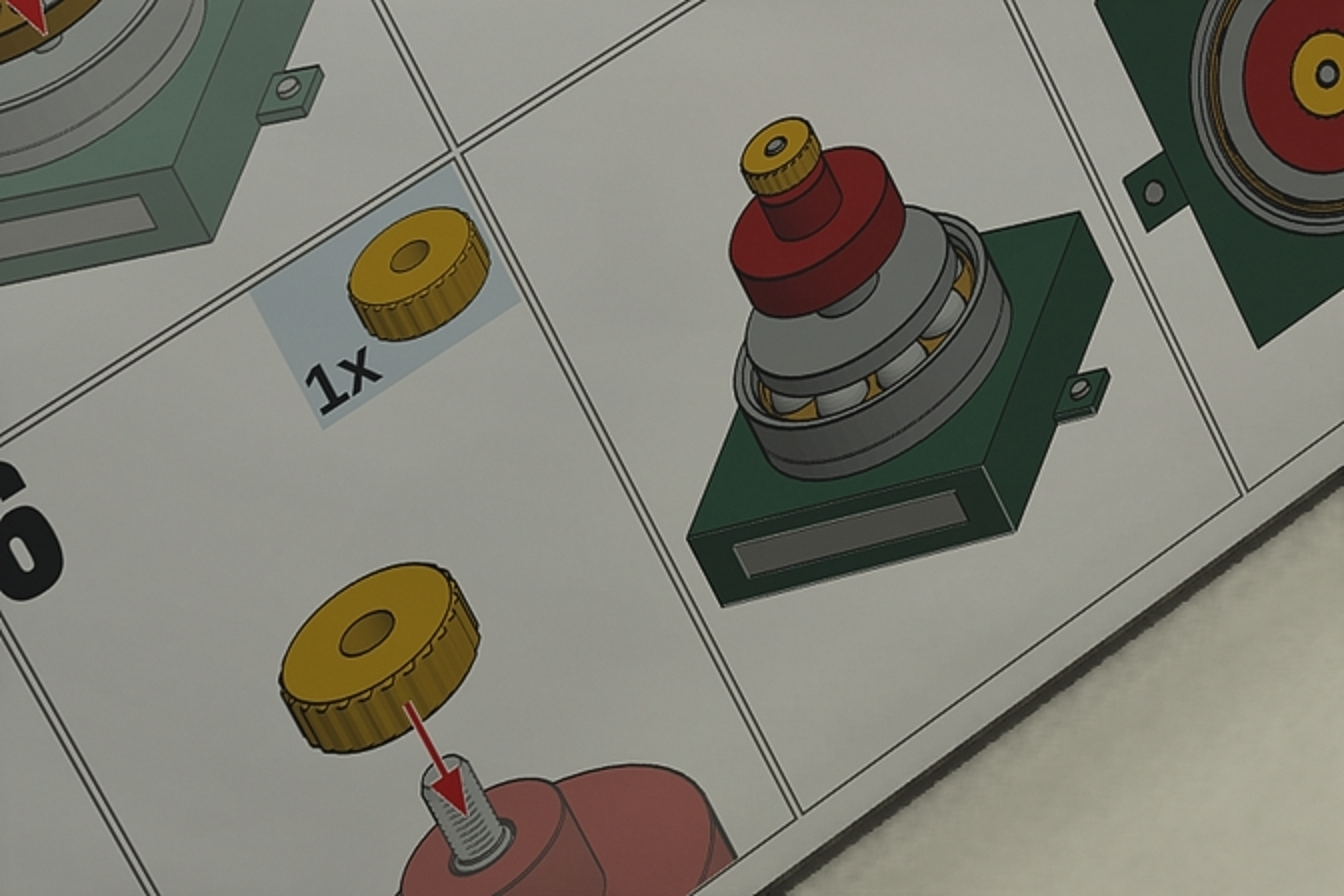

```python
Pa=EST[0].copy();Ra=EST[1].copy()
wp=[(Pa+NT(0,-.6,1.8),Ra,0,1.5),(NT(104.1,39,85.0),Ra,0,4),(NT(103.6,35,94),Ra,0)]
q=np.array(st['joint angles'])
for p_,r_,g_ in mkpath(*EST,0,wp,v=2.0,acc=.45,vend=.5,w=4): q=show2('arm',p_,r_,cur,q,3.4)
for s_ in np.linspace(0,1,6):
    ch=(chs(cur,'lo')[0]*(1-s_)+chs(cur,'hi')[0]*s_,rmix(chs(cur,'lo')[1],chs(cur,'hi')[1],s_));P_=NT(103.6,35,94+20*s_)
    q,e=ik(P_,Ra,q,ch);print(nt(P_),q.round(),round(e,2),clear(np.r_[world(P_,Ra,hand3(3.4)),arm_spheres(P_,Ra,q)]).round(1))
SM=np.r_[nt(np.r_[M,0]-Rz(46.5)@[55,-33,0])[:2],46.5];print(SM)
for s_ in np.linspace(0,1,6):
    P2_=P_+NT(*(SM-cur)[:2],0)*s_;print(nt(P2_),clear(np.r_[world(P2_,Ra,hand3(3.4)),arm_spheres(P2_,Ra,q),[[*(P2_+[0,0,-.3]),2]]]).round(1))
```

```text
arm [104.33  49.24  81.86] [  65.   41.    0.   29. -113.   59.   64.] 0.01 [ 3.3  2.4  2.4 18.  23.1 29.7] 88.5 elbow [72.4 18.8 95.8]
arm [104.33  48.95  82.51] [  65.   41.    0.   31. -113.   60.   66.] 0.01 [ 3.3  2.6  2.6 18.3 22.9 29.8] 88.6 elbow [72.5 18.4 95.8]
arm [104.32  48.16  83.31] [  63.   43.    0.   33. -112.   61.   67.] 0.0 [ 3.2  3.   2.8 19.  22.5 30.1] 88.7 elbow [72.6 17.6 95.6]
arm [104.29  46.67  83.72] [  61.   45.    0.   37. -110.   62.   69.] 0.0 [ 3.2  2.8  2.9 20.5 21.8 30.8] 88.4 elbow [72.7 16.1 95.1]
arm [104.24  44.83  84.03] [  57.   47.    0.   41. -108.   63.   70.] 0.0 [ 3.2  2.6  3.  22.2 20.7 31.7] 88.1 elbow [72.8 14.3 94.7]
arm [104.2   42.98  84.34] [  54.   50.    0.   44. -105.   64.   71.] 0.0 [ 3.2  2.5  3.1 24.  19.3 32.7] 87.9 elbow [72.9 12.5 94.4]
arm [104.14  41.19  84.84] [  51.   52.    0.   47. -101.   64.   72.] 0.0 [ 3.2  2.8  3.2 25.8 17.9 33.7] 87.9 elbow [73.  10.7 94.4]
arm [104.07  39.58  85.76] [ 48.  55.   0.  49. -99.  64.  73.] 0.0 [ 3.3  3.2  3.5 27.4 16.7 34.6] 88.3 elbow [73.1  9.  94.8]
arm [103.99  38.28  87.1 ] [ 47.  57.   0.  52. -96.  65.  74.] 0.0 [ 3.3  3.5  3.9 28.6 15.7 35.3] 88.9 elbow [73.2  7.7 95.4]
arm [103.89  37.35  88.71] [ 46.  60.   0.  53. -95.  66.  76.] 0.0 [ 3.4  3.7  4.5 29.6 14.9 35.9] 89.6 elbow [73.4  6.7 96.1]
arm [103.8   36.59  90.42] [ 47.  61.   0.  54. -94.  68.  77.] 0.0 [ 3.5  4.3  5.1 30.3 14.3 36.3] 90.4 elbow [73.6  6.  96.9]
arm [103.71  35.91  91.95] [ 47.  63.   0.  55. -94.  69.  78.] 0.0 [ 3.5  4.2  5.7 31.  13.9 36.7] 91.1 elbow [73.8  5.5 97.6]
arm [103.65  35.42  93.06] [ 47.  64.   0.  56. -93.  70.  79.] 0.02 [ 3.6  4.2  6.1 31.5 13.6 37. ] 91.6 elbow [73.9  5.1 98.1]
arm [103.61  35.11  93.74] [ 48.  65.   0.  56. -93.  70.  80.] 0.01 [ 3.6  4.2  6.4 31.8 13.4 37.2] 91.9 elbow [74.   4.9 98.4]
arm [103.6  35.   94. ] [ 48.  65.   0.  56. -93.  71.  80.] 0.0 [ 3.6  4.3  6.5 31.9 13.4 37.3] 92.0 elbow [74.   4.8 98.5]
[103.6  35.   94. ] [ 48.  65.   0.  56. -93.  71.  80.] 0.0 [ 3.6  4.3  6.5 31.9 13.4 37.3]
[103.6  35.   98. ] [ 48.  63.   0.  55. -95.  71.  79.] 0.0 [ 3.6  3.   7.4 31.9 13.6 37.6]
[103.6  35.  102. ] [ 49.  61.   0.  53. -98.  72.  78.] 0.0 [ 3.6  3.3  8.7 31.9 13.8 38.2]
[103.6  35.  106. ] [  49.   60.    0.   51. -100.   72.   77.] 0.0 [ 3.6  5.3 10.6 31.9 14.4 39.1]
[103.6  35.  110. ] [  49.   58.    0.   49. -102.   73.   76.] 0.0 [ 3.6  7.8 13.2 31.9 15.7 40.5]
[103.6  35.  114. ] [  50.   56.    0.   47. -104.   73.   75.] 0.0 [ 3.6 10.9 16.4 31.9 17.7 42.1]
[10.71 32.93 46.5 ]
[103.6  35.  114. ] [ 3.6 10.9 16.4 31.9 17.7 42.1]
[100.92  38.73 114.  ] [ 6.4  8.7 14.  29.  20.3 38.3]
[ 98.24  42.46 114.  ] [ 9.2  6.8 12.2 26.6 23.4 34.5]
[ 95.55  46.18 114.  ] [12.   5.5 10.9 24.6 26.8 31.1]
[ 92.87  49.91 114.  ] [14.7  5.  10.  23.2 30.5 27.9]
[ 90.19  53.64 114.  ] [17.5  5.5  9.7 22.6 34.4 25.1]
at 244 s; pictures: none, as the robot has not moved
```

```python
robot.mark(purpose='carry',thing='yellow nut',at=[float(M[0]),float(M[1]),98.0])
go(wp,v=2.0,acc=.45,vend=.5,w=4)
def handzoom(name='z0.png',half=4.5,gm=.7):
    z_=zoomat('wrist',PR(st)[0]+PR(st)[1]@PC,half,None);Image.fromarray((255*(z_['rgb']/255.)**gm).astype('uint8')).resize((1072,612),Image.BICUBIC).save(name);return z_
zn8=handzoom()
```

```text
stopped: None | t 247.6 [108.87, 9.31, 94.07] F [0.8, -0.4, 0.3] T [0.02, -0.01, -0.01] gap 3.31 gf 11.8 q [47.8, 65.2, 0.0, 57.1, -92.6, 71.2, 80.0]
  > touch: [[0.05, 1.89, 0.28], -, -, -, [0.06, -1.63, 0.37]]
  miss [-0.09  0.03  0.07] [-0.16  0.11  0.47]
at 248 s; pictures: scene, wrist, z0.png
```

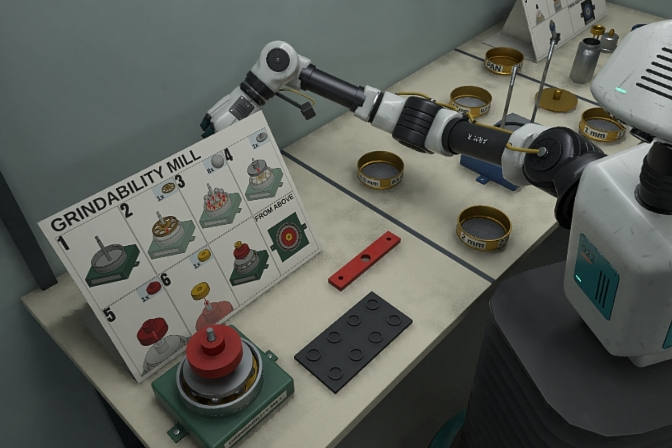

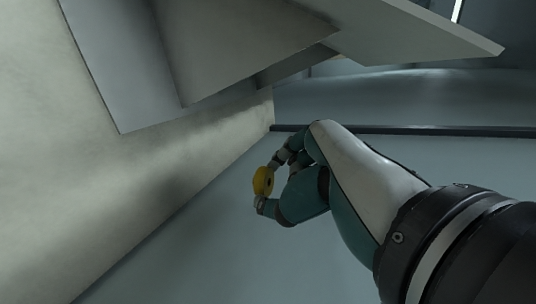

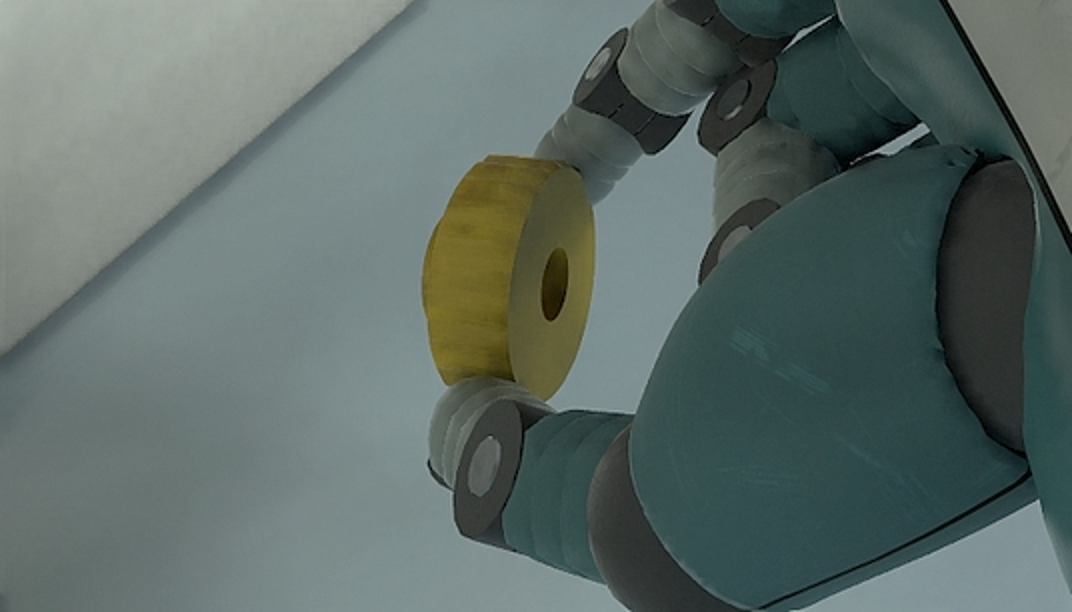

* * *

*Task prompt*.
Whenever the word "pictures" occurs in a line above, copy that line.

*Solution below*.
at 244 s; pictures: none, as the robot has not moved
at 248 s; pictures: scene, wrist, z0.png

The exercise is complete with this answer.